In any event, in a few months when ISIS will have been elim­i­nat­ed, because that’s what’s going to hap­pen, part­ly by the regime South of the Euphrates, and the rest by the FDS in the North and East of the Euphrates, there will be only two seri­ous mil­i­tary forces on the ground: the FDS and the army of the Dam­as­cus regime. This will be the high point for the Kurds to nego­ti­ate because the mil­i­tary cam­paign will be over for them. They will not fire a sin­gle oth­er shot. Dam­as­cus must be made to under­stand this sim­ple log­ic: «Under pres­sure from the great pow­ers, we nego­ti­ate and for­get about return­ing to a pre­vi­ous sit­u­a­tion. But, as a coun­ter­mea­sure, the regime will be saved because no one will attack it.” 


Patrice Franceschi: “The alliance that has exist­ed between Rus­sia and Turkey for the past year and a half is unnat­ur­al, it’s momen­tary tac­tics. In sup­port­ing the Kurds, the Rus­sians prob­a­bly tell them­selves: ‘Besides coun­ter­bal­anc­ing Tehran and Dam­as­cus, we main­tain a threat over Ankara. In this way, we keep a suf­fi­cient grip on the Turks while garan­tee­ing noth­ing will hap­pen in the short term.’ This is why the Kurds are count­ing quite a bit on the Rus­sians along with the North Amer­i­cans and the French in the upcom­ing negotiations. 

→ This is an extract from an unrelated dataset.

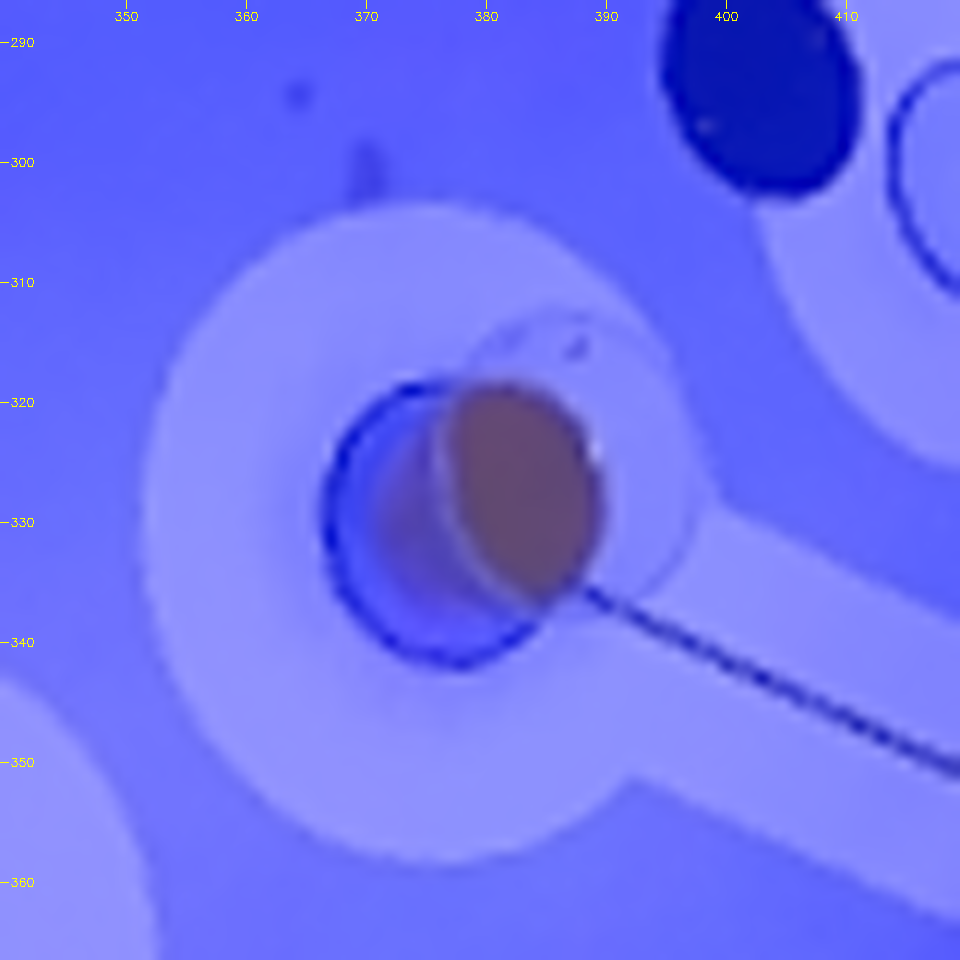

On the oth­er hand, I don’t think the Unit­ed States have a long term pol­i­cy. As the French do, they tell them­selves: ‘In three months, ISIS is fin­ished ter­ri­to­ri­al­ly. Will we act as in Afghanistan and Irak? Will we leave when the mil­i­tary cam­paign is over?’ At the same time, they real­ize the exist­ing sta­bil­i­ty in Roja­va, the absence of civ­il war. This sta­bil­i­ty would be great­ly threat­ened if there was not inter­na­tion­al sup­port. The Unit­ed States’ idea at the moment favors stay­ing. Cer­tain­ly not in the present mil­i­tary con­fig­u­ra­tion but by shoul­der­ing the Kurds to sta­bi­lize the region, and keep­ing a hand in to weigh on future negotiations.”